Friday, March 1, 2013

Day 258 - virus, drat and doing OK

It's not the best day to me. First off, I couldn't go to work because I had a fever last night and I thought it best to keep the bugs to myself. You're dying? You'd like to die with a runny nose and fever, right? So, I stayed home and surfed, napped, spent a little time working on a template for clinic notes and broke my loom. I waited to break it until the weaving shops were closed so I'm not sure if I can even find out about a replacement part until Monday. Arg! I was about one inch short of being finished with the "windows" piece. Drat!



See that harness that is drooping? It is supposed to be up like the one behind it. See that piece of frayed white cord? It is supposed to be intact and taut like the other one you can see in the pedal next to the broken one. See, you're ready to be a loom repair person; it's easy, but sadly there's not much money in it.

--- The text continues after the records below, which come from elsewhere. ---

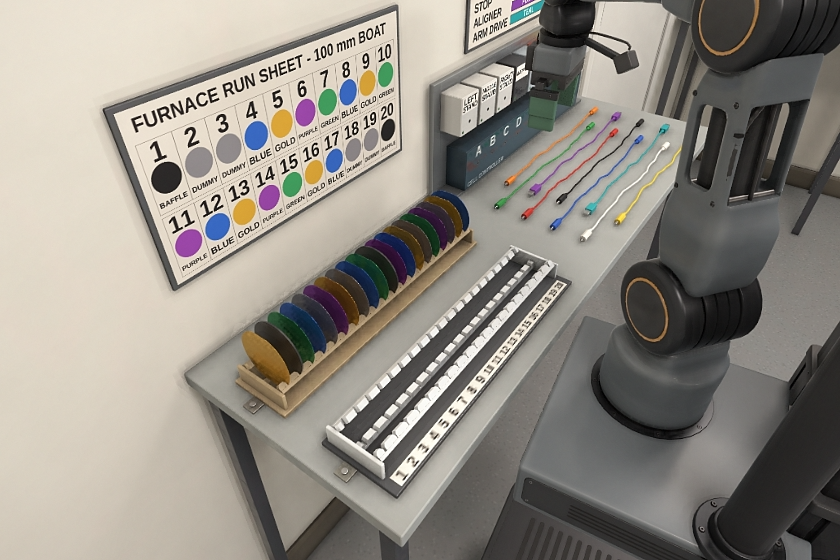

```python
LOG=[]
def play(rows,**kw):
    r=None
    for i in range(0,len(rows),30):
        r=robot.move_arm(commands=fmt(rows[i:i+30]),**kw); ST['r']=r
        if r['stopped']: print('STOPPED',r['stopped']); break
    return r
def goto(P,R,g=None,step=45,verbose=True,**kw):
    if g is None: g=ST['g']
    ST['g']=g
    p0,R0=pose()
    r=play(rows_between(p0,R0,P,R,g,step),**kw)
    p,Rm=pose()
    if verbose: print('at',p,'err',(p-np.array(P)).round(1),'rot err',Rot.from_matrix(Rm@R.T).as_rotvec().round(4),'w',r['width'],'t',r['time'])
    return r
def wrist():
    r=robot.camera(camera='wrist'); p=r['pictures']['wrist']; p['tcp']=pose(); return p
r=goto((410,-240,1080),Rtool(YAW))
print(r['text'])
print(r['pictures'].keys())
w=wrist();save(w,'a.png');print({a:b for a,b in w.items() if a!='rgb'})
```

The windows piece. All that is left is an inch or two of black border at the top. I suppose I could continue weaving and hold the #7 harness up whenever it was supposed to be lifted. Hmmm.
Having a fever last night made me think of when I was pregnant with Emily (no, really, stay with me). Every time I would do something for the first time since being pregnant, I would note it. "This is the first time I've been here, bought clothes, swam in the ocean, fill in the blank since being pregnant." Now, that I am done with the leukemia, I think things like "this is the first fever I've had since being done with the leukemia." I had thought that I would totally freak out with my first fever because the whole fever thing had been so terrible when I was in treatment, but it turns out I did OK. I had thought I might also freak out because I am sure that the virus I had back in March was what transformed my previously normal marrow into leukemic marrow and yikes! this is another virus. It turns out I am made from sterner stuff than that and handled both "firsts" with aplomb or at least without panic. I am feeling relatively back to normal now and am so glad I managed to find the three day window when my labs would be normal!
For me, for tomorrow, I will wish that my garbage immune system gets going and gets rid of this virus quickly. For you, for tomorrow, I will wish that you do not get exposed to this little charmer.